Several of you have kindly emailed and asked if I’ve really been crying in the bathtub.
The answer, everyone, is ”No, of course not! I’ve been crying to fill up the tub!” It takes quite a while, but the water is the perfect temperature, 98.6F, and just a little bit salty. Very very very relaxing. But is this why I’m so dehydrated all the time? Maybe I should look into synthetic tears.
Question: How did you end up in South Africa?
Answer: British Airways Flight 055 from London Heathrow. (Ha, gotcha!)
Question: We hope you have been leaving Russell alone! He’s far too young for you.
Answer: Oh please. I know that. And besides, that wasn’t a question, now, was it?
Question: Good point. But .... have they upped your dosages yet?
Answer: No, I already told you, I’m looking into really cheap Electro Shock Therapy. How high is the voltage on “high-voltage electric fencing” anyway? Kidding, guys, just my sick sense of humor!
Question: Did you not know? It’s spelled “humour”.
Answer: What is it with you people and the extra letters? I suppose you’re going to say that spelling and grammar are your “speciality’ [specialty], and you’re just trying to “orientate” [orient] me properly.
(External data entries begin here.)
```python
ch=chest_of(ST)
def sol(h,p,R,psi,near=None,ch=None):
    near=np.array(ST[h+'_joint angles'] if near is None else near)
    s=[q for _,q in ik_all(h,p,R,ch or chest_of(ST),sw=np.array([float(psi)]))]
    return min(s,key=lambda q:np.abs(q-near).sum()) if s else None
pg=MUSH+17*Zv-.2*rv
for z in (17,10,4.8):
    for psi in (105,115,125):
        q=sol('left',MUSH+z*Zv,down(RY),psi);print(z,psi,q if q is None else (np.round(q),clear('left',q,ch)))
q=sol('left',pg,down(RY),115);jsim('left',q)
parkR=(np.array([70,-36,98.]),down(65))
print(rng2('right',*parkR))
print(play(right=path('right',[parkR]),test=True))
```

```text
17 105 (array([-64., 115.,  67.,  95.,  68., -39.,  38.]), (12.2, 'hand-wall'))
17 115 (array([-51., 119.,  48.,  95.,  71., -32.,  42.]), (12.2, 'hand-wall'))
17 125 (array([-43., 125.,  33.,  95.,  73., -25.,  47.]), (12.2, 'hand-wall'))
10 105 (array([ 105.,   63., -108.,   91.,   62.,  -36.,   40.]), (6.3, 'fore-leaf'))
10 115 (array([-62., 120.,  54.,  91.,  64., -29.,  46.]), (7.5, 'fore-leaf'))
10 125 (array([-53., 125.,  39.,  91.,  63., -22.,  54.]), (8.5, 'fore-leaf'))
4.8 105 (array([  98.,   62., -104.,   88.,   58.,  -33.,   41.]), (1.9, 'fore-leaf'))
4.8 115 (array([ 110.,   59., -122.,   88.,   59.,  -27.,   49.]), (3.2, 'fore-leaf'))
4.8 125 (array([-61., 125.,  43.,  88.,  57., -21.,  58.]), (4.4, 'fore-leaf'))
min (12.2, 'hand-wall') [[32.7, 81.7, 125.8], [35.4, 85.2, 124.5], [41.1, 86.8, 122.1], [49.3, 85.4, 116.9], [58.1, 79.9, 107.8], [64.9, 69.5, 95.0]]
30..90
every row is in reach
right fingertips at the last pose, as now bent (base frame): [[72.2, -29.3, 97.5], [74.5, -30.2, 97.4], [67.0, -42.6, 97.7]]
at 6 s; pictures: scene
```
To “sort me out”, as it were.
Question: Well, yes, in actual fact.
Answer: Hmmm. Sorting is for laundry. Time for one more question.
Question: You don’t really have monogrammed linens and silver, do you, Ms. Intrepid Writer?
Answer: Hardly, darling. You must be joking. We mostly use plastic cutlery and sleeping bags. Then you don’t feel so bad if the movers lose things.